Learning about trauma has helped us communicate so much better and has helped me realize that his trauma responses come from trauma, not me. I’ve learned he would have trauma responses no matter who he was with, they are not my “fault” persay.
steakkale
“Lovely, remember what someone did to you is not more than what Christ did for you on the cross.”
Amen and AMEN!! 🙂
Mamie L. Pack
steakkaleTotally changes your perspective.
thediynuts
Being clear is something needed in all relationships. Thank you for this post.
Karina
This is so important! Keeping an open line of communication with your spouse to heal from trauma is so important. And God is so faithful to help you overcome any trauma. He gives wisdom, strength and healing.
Ariana
I do exactly this, I first tell my husband this isn’t about you its about XYZ and he always follows up with how can I help? Sometimes I just need to be alone. Sometimes I just need a hug and a reminder that he is there and he is not XYZ. I found that being open with him has been made him more patient and understanding to the situation though!
Mamie L. Pack
ArianaOh, yay Ariana. Learning to communicate openly and effectively helps our marriages to thrive.
Faith
Your article carries such truth and wisdom! Thanks for the incredible advice!
Mamie L. Pack
FaithThanks for stopping by Faith.
Sherry M Lee
Such great advice! Allowing our spouse to help us deal with trauma can be challenging.
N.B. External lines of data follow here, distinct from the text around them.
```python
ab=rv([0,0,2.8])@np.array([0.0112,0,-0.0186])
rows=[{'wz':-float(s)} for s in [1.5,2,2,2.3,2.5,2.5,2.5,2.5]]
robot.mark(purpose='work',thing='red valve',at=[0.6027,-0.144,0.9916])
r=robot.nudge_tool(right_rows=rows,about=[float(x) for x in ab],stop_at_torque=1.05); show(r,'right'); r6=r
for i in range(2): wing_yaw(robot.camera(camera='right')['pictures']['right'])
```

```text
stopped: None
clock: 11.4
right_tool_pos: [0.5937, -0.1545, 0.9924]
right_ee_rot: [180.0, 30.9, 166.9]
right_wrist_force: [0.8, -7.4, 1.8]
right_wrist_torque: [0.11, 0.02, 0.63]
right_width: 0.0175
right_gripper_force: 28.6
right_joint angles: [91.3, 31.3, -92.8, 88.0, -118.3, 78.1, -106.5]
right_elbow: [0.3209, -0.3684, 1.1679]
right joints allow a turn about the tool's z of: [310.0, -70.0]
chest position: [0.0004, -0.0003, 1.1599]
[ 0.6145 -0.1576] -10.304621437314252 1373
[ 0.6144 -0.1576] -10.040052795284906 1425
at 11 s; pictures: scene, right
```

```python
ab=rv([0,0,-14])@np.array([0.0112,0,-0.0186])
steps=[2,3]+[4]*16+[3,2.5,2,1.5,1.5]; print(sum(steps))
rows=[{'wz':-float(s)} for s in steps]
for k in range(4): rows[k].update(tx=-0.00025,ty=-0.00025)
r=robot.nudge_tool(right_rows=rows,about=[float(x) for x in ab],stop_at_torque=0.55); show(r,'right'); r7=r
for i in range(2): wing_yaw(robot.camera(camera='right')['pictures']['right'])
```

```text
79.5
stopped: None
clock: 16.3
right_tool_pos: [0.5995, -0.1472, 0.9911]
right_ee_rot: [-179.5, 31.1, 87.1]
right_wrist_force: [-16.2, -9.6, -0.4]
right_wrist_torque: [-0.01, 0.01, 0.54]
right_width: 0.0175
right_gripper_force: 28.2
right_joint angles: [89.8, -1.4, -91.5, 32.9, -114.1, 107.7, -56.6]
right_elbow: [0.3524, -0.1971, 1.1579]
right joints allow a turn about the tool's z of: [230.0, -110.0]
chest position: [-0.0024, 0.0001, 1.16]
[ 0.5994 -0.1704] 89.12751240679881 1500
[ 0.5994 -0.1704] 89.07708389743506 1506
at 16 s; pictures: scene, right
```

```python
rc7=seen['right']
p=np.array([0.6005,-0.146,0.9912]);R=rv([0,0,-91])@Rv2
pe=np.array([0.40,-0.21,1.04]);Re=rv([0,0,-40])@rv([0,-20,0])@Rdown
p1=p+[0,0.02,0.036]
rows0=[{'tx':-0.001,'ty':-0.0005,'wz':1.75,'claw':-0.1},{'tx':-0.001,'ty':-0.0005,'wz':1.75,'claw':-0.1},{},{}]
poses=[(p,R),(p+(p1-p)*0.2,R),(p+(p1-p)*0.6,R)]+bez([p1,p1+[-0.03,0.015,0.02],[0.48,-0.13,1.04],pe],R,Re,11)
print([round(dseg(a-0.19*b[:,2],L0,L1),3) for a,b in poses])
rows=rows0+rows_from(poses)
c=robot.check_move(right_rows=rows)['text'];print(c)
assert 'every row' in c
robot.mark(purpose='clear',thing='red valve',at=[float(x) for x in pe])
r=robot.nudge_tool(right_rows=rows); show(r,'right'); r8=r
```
I especially love your point where you say, “Focusing on the shame and scars of your trauma keeps you frozen in what happened.” It’s important to move forward, as difficult as that can be.
Mamie L. Pack
Sherry M LeeAbsolutely Sherri!
Stephanie
These are such great tips! Communication is so important for tough talks because assumptions can hurt your relationship if you’re not clear on something. Thank you for sharing these!
primaledgehealth
I completely agree, we can’t get by in a marriage if we are not transparent and honest!
Mamie L. Pack
primaledgehealthSometimes those conversations are uncomfortable but so worth it.
Beth
Really great post. Thanks so much for sharing!
Mamie L. Pack
BethThanks for stopping by!
Jenny
This article will help so many. Great advice!